Die Songs sind eingängig, bleiben direkt im Ohr kleben und bewegen sich wieder mal auf einem hohen Level.
Qualität ist Trumpf, das zeigt schon das zusammenspiel der Band. Alles aus einem Guss, Harmonisch bis zur letzten Note.

Es macht Spaß Freischlader zu hören, da er es immer wieder schafft, sich mit seinem feinfühligen und dynamischen Gitarrenspiel einmal in den Vordergrund zu spielen aber auch gleich in der Gesamtheit der Band einzufügen. Dieser Wechsel gelingt ihm wirklich gut.
Gesanglich mag es nicht jedermanns Geschmack zu sein aber mir gefällt seine etwas kreckelige Stimme echt gut.

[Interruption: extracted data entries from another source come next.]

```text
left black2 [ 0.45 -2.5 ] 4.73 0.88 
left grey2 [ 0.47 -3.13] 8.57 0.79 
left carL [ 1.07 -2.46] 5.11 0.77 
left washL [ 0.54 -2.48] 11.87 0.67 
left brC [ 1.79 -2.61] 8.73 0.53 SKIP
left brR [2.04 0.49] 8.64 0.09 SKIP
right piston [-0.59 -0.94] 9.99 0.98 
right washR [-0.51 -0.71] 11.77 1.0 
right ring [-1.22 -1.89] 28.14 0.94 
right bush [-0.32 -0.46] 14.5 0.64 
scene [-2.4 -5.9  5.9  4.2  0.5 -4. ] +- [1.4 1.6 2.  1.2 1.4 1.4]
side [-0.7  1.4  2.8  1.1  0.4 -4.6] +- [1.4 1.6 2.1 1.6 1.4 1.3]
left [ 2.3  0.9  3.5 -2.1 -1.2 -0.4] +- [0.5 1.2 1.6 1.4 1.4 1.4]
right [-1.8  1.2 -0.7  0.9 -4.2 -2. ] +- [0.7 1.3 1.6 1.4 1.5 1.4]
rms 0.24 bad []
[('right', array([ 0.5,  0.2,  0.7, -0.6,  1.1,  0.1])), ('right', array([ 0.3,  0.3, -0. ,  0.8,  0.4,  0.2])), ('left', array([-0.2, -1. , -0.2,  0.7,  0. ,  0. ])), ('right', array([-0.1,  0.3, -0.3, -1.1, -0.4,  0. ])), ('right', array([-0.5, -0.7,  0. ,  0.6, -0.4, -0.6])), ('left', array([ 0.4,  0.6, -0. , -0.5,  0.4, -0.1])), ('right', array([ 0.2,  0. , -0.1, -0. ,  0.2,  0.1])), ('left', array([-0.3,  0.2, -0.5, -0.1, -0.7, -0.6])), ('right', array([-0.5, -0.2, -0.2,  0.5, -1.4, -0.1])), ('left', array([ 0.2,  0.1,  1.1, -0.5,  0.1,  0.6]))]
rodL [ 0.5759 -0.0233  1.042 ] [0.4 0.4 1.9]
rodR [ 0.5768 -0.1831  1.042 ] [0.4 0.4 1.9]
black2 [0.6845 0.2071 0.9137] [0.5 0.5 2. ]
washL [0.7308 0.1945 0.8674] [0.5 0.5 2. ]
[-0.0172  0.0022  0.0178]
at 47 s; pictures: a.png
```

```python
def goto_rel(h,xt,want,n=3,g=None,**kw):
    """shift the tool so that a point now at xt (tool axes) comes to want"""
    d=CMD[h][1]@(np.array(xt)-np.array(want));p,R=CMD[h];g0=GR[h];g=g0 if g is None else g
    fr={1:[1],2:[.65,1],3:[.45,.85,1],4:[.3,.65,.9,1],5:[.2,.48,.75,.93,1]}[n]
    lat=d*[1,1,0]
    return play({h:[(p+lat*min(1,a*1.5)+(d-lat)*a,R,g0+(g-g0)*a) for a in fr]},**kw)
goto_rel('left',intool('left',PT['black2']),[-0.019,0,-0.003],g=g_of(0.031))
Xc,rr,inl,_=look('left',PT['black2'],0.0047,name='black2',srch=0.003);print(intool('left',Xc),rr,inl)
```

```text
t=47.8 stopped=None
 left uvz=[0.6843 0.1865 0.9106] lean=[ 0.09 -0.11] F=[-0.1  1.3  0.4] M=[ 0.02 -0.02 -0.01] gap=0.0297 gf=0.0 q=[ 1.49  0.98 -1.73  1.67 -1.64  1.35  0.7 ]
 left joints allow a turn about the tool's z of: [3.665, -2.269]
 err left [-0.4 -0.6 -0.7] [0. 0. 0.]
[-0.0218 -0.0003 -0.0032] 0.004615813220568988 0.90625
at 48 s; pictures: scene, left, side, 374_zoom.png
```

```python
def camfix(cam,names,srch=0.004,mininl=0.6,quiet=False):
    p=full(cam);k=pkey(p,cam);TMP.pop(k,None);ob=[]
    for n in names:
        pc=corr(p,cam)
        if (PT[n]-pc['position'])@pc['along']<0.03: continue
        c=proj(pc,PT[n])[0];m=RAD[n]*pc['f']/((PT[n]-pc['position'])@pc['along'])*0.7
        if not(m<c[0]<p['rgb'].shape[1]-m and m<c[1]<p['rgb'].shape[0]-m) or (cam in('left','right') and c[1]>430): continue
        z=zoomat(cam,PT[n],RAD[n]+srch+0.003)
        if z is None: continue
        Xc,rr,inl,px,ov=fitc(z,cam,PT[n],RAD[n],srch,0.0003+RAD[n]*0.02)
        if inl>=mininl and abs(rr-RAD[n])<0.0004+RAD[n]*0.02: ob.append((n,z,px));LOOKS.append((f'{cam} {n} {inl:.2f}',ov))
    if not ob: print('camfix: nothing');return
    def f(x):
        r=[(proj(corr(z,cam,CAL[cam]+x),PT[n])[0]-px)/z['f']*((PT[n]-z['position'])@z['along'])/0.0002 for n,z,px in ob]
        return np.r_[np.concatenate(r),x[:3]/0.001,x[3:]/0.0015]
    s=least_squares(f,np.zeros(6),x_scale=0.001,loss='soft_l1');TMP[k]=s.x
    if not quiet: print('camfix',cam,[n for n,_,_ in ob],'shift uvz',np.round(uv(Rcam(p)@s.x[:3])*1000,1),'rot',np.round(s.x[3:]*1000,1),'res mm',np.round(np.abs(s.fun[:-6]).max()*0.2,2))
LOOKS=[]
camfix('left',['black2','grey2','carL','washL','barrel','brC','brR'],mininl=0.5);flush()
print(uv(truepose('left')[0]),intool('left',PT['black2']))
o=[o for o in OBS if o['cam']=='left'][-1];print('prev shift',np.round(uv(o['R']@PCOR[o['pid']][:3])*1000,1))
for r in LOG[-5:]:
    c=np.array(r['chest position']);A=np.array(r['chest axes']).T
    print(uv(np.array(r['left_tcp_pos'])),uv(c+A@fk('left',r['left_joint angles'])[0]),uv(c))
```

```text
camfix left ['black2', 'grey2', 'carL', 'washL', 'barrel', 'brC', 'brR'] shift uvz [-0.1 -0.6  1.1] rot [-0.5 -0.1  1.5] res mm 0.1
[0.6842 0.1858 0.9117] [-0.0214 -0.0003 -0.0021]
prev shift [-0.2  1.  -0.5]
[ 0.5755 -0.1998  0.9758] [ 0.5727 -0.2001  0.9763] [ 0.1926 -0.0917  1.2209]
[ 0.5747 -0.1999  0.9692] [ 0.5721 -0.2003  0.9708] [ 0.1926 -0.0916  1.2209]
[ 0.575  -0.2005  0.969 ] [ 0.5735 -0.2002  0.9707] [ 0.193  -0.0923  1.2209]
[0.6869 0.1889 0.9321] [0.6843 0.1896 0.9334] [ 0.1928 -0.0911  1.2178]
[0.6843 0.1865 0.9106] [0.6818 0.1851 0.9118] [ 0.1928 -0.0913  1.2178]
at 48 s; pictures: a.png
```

Anspieltipp: "Point of view", da geht gleich die Post ab, "Caroline" nimmt nach den ersten beiden Songs etwas Dampf aus dem Kessel. Aber "My woman" ist das absolute Highlight. Ein Knaller Song, hier freue ich mich schon auf die Live Präsentation..!!!

Schön das wir auch deutsche Bluesmusiker haben, die sich vor der internationale Garde nicht zu verstecken brauchen.